La palabra evoca mujeres malignas y voluptuosas, templos misteriosos
iluminados con antorchas que nunca se apagan y, por supuesto, cultos paganos y
equivocadísimos que con frecuencia exigen sacrificios humanos para saciar el
apetito de los dioses. Reconozco que la visión es hollywoodiense, machista y,
afortunadamente, pasada de moda. Sin embargo, es innegable que la participación
de la mujer en la religión, en la católica, apostólica y romana en particular,
continúa siendo un asunto controvertido y, en gran medida, todavía marcado por
esa antiquísima tradición que durante milenios ha excluido a las mujeres del
gobierno de los asuntos públicos, y que etiquetaba de pecaminosas a las que se
atrevían a desafiar el orden establecido. La semana pasada, al mismísimo Papa se
le ocurrió dar un golpecito en el avispero vaticano aludiendo al asunto, y el
revuelo fue considerable. Poco importó que sus pretensiones fueran modestas: Francisco
se mostró favorable a la creación de una comisión que estudiase el papel de la
mujer en la Iglesia, con el horizonte de abrir el diaconado a las féminas. El
diácono es un grado inferior al sacerdote, que puede presidir bodas, bautizos y
funerales. Para los sectores más conservadores de la Iglesia, una propuesta
inaceptable, por considerarla antesala de la aceptación del sacerdocio
femenino. Jesucristo eligió solo a hombres para ser sus discípulos, argumentan.
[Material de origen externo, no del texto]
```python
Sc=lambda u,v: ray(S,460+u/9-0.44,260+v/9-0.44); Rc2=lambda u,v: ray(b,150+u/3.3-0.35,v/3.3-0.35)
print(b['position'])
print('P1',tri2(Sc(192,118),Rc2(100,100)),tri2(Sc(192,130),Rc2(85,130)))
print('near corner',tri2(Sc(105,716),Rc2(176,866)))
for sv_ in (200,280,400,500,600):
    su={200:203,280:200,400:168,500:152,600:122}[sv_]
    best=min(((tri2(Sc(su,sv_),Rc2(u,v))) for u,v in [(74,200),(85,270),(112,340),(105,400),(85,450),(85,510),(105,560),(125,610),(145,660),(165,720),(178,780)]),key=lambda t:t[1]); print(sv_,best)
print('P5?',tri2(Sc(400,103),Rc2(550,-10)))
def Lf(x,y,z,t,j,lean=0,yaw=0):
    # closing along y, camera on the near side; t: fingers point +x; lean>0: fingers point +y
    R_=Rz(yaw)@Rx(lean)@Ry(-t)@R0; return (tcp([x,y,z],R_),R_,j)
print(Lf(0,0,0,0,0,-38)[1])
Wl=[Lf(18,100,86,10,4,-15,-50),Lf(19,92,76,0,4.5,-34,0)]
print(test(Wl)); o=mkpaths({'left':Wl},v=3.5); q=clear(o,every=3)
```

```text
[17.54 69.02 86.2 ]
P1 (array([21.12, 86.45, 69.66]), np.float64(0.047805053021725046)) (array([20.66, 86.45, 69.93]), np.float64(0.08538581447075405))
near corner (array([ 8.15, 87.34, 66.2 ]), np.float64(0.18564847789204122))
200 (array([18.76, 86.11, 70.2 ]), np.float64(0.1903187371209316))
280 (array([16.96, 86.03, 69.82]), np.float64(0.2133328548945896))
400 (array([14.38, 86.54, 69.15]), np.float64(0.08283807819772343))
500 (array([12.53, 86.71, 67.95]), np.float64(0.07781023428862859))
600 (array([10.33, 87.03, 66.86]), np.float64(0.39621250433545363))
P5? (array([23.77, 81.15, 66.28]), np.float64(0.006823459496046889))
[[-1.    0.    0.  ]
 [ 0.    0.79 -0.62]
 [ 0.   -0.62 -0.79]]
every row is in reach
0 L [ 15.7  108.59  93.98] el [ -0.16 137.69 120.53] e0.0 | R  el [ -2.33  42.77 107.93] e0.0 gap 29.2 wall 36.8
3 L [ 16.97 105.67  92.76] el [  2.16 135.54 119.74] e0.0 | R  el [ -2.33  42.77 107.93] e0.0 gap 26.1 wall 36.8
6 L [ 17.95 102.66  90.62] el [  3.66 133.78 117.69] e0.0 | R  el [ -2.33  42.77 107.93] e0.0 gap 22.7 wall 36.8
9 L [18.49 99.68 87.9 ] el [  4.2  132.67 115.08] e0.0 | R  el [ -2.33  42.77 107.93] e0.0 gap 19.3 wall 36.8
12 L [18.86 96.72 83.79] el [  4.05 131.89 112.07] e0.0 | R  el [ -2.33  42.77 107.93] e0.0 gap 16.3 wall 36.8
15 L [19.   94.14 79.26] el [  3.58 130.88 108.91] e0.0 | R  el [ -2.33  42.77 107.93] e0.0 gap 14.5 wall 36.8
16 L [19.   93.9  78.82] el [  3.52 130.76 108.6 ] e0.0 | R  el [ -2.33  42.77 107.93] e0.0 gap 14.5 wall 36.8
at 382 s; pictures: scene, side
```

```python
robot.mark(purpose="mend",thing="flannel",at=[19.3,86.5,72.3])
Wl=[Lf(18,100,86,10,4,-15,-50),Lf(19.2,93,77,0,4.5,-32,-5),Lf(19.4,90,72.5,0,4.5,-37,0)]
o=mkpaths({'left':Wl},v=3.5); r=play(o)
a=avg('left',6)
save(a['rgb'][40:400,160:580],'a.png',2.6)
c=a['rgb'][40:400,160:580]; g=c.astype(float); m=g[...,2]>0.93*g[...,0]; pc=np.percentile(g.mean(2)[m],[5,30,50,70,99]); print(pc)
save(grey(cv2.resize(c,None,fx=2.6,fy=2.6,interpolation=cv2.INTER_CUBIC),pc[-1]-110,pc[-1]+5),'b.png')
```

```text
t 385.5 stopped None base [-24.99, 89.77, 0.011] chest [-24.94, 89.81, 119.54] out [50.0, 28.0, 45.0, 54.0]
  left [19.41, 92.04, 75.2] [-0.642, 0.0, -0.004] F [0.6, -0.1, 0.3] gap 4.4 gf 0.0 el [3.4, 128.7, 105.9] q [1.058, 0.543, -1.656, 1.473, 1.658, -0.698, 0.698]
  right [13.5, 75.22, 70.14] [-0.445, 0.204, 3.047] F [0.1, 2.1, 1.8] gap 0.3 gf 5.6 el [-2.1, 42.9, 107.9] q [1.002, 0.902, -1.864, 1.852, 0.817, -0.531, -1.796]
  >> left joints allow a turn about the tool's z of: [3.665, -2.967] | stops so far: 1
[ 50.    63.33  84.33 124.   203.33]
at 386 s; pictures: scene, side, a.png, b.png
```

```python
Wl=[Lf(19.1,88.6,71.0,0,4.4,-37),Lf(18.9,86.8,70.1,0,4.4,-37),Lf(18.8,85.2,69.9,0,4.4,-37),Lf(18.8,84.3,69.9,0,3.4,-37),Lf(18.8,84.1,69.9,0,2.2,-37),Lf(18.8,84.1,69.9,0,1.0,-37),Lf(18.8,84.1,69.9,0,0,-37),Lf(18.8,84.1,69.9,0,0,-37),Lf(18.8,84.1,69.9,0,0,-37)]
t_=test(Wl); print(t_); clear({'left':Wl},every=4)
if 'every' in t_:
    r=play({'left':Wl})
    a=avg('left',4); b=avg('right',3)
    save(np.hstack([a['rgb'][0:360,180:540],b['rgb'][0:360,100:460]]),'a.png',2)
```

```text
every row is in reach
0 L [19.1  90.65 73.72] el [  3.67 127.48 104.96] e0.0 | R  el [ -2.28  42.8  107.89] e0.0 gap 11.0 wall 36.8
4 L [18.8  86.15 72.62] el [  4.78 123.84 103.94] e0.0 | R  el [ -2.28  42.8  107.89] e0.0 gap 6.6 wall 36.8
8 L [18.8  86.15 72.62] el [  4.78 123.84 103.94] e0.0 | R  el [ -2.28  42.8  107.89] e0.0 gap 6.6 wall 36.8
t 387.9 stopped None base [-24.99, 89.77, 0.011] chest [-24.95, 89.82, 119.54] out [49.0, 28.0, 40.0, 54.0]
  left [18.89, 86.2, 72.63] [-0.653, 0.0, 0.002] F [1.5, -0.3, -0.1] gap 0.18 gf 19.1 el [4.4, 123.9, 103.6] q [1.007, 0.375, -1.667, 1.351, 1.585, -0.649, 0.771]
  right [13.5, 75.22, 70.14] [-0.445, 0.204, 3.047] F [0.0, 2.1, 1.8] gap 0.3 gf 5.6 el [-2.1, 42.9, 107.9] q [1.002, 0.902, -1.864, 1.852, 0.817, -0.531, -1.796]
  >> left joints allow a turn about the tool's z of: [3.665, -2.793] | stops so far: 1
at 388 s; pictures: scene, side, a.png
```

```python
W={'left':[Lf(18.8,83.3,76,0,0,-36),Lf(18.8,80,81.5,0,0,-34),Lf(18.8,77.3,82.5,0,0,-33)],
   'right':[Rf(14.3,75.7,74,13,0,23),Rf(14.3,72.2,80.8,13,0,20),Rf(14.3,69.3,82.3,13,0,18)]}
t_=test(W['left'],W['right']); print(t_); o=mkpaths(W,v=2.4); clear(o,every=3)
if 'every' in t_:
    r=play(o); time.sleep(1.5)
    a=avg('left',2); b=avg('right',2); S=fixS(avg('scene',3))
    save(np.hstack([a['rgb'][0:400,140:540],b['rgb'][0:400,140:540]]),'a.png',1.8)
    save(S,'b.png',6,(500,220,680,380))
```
Un razonamiento tan poco consistente que, en pleno siglo XXI, roza lo deshonesto.
¿Qué haría Jesús, hoy, si volviera a presentarse en este mundo? ¿Elegiría solo
a hombres? Resulta difícil de creer, a la vista de la evolución de la sociedad
en el último siglo. Mientras tanto, la iglesia anglicana ordena mujeres
sacerdotes, e incluso obispos, desde hace algunos años. Problema resuelto.
Quizá la solución no sea tan complicada.